Текст книги "Том 7 (доп). Это было"
Автор книги: Иван Шмелев
Жанр:
Классическая проза
сообщить о нарушении
Текущая страница: 37 (всего у книги 41 страниц)
Подвижники
Минувшим летом я посетил на Карпатской Руси православную русскую обитель – «Братство пр. Иова Почаевско-го». Три недели прожил я там и видел неустанно творимый подвиг. Этот подвиг – наше родное дело. Не раз я думал, под перезвоны колоколов, под стуки печатного станка, – иноки там печатают Слово Божие, – сколько отчаявшихся самовольно собой распорядились, не выдержали, ушли. Если бы знали, во имя чего здесь трудятся, чем здесь живут… – многие, может быть, нашли бы опору и веру в жизнь.
Тридцать лет тому здесь было пустое поле. Неотпавшие в унию карпатороссы не имели ни церкви, ни пастыря. И вот, пришел православный подвижник-инок, как в давнее время на Руси, и голое место просветилось: воздвигся прекрасный храм, зазвонили колокола в пустыне, выросли корпуса и службы, зацвели яблони, загудела пчела на пасеке, и восстала из праха вновь печатня пр. Иова Почаевского, основанная Святым в Почаеве в 1618 г., разбитая большевиками и петлюровцами в 1918. Вот что творится верой единомысленных, сильных духом.
Кто они, сильные? Все – искавшие верного пути, Господней Правды. Многие из них прошли сквозь огонь войны. И вот, вышли в пустое поле, «сеятели пустынные», приняли послушание и обновились духом. Возгорелись высоким рвением, крепкой верой, что жизнь может обновиться только Христовым Словом, через Церковь; что только Она, Святая, согревает в холодном мире и накрепко вяжет с родиной. Эта вера дает им силы. Крепнущая книгопечатня рассылает по всему зарубежью русскому богослужебные книги – «Великий Сборник» – и книги духовнонравственные, содействуя духовному возрождению, проповедуя Православие по всей округе. Вот уже десять лет идет отсюда в широкий мир православная русская газета – «Православная Русь», захватывающая год от году все больше православных читателей, привлекающая в сотрудники богословов, писателей, и просто верующих людей, одаренных духовным опытом. Много в зарубежье безразличных к духовному, блуждающих, потерявших душу. В смутное Наше время, без родины, Святое Слово – единственный свет во тьме, – крепко верят подвижники, опаленные страшной жизнью. Эту веру дала им жизнь.

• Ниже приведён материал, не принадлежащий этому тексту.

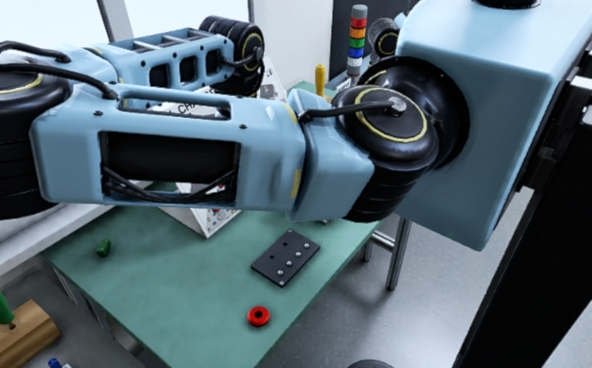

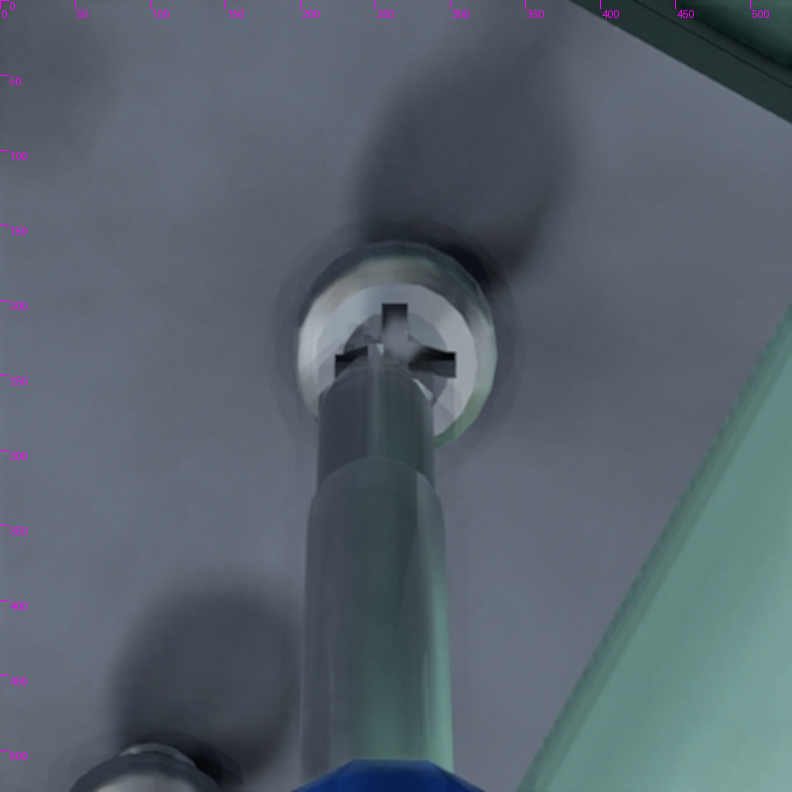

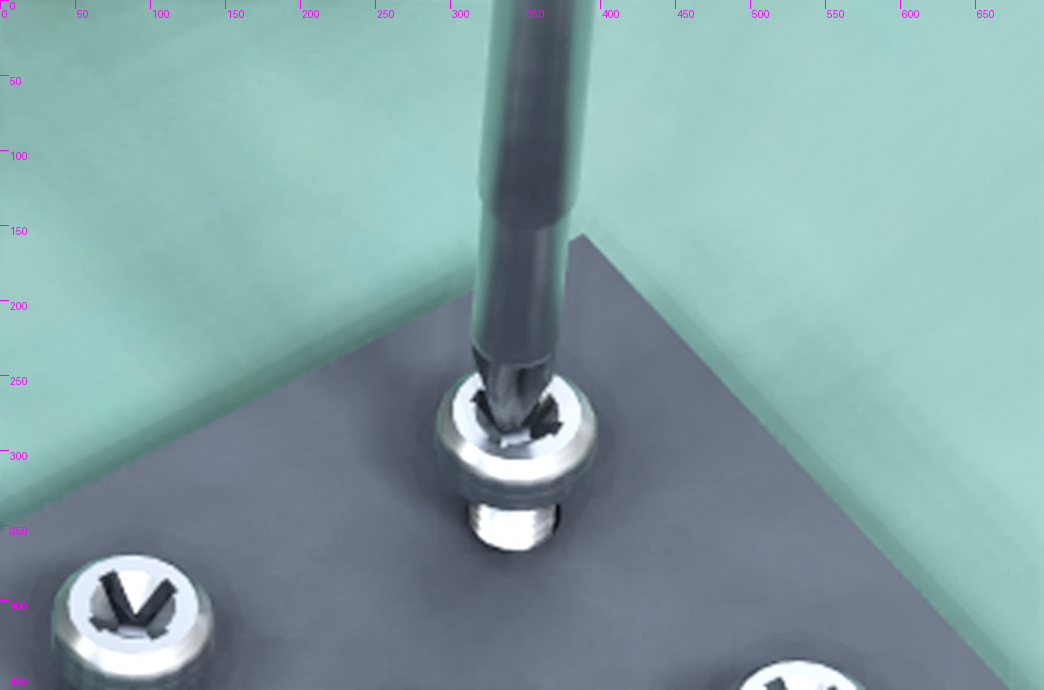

О каждом из них можно бы написать Историю духовного возрождения. Это избранные: из сотен прошедших через обитель отсеялись десятки. В рясах, под клобуками, не отличить офицера гвардии от калужского мужика, от казака-кубанца. Все – русские иноки-подвижники.
Труд и молитва – вся жизнь обители. Цели ее высоки. Стойко одолевая трудности, неустанно творят свой подвиг. Полуголодные, воздвигали они свой храм, поднимали колокола, мяли глину на кирпичи и поставили типографию, где с зари до зари печатают Слово Жизни. На храме висят долги. Если бы почестнее были люди, обитель встала бы прочно на ноги: сто тысяч франков должны ей книготорговцы за проданные книги – и не платят: у кого отняли?! или забыли, что это святотатство?
Не раз я слышал от духовных ее водителей те олова, какие они после напечатали в «Православном Русском Календаре на 1938 год»:
«Мы просим православных русских людей: 1. – Кто может посвятить себя на самоотверженное служение Церкви – грядите к нам, вкусите сладкую трудность общежительного жития. 2. – Кому невозможно это – и дома может помочь нам, приняв на себя труд распространения книг духовных и газеты. 3. – Кто имеет средства – уделите, поучаствуйте в строительстве Церкви-Матери, – это наше родное дело. Напишите нам, и мы укажем, чем вы можете нам помочь. 4. – Подписывайтесь на газету нашу – „Православную Русь“ и на журнал для детей – „Детство во Христе“».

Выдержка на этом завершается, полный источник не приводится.